Crime Library: Criminal Minds and Methods

The Murder of Daniel Williams


During his interrogation, Richardson at first denied even being at the murder scene. He denied ever meeting Daniel. He denied everything. Eventually, Fanning broke the news to Richardson that his DNA had been found on the condom that had been lying under the victim's body.

The cornered suspect started to explain. "I'm not a bad guy. I mean, I've done some things, but whatever I've done, you know, whatever I've done, I'll apologize for."

The detectives turned their hand over slowly, one card at a time.
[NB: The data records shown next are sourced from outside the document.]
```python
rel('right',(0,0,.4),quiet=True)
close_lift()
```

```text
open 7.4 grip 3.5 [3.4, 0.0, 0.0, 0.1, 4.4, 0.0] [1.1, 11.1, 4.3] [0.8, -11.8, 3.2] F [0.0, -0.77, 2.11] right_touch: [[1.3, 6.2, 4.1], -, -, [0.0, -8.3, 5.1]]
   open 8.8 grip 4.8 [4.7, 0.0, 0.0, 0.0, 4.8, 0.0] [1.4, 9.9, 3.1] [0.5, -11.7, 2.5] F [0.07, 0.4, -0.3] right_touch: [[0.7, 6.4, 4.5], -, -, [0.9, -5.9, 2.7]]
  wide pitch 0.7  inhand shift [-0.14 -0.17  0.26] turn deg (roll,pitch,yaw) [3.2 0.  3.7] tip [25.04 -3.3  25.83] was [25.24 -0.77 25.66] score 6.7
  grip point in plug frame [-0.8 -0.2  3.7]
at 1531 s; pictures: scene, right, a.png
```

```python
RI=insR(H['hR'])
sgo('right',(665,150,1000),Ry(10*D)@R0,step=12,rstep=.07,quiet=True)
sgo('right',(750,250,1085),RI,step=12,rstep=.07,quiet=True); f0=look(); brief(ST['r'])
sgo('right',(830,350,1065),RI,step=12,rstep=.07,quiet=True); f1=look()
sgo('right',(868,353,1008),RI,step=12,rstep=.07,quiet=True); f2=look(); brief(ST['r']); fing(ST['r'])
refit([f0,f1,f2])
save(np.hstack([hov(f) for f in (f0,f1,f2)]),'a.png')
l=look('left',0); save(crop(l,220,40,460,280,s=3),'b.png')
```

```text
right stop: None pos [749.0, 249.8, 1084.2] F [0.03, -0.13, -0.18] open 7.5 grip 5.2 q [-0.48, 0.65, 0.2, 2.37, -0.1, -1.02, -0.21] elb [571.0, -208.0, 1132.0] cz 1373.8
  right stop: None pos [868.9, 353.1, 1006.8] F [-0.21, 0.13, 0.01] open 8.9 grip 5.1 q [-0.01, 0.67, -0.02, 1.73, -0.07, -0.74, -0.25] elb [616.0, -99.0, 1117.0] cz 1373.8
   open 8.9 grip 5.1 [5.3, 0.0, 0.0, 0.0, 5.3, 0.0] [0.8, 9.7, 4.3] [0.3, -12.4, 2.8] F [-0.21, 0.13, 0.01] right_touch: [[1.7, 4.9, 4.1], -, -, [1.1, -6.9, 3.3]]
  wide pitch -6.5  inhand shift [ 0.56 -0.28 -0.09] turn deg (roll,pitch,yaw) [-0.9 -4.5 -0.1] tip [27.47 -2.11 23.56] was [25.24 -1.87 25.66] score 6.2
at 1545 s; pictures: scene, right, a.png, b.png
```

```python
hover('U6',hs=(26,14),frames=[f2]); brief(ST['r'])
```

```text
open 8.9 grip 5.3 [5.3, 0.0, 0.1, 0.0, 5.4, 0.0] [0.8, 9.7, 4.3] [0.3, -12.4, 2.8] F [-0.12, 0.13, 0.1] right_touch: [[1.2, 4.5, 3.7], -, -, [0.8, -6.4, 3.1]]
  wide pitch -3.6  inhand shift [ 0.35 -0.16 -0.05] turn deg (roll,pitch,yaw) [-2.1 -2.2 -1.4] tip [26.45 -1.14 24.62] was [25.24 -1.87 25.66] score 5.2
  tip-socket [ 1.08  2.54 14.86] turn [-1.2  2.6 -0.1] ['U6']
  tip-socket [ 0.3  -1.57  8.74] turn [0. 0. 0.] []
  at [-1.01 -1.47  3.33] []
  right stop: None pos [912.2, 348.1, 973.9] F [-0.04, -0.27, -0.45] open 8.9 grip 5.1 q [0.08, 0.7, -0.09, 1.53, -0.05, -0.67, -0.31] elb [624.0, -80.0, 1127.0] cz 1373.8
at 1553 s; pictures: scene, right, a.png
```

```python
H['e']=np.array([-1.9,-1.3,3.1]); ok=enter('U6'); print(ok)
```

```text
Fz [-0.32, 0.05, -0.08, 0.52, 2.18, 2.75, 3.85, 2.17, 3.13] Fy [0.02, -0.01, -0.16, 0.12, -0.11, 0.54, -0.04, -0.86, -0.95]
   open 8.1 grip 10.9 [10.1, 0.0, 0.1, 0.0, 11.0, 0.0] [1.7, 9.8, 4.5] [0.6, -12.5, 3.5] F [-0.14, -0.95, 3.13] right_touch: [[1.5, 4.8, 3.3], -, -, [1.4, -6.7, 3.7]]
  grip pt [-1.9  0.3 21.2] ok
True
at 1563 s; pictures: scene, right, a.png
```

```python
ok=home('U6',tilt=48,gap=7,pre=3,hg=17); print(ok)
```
Fanning explains the strategy: "They lie more and lie more and lie more, and you just show them their lies, and you show them some of the information and some of the evidence that you have, and they finally realize that there's no sense in lying anymore, that we know the truth."

Richardson admitted he drank a lot and used drugs regularly around the time of Daniel's death. He also frequented a strip bar near 12th and Compton. One night while drunk, Richardson cruised through the area in his car and picked up what he thought was a female prostitute.

The detectives pressed him for more details.

"It's kinda foggy," Richardson said. "It was a long time ago. I was drunk, you know."

"What type of sex were you having with this person?" one of the detectives asked.

"Sex was oral...and then regular sex with him," Richardson said.

After a while the pair got out of the car and started having what Richardson said he thought was vaginal intercourse. While the two of them were bumping and grinding against the fender, Daniel made a remark that Richardson claimed first tipped him that the 6-foot-2-inch, nearly 220-pound prostitute was actually a man.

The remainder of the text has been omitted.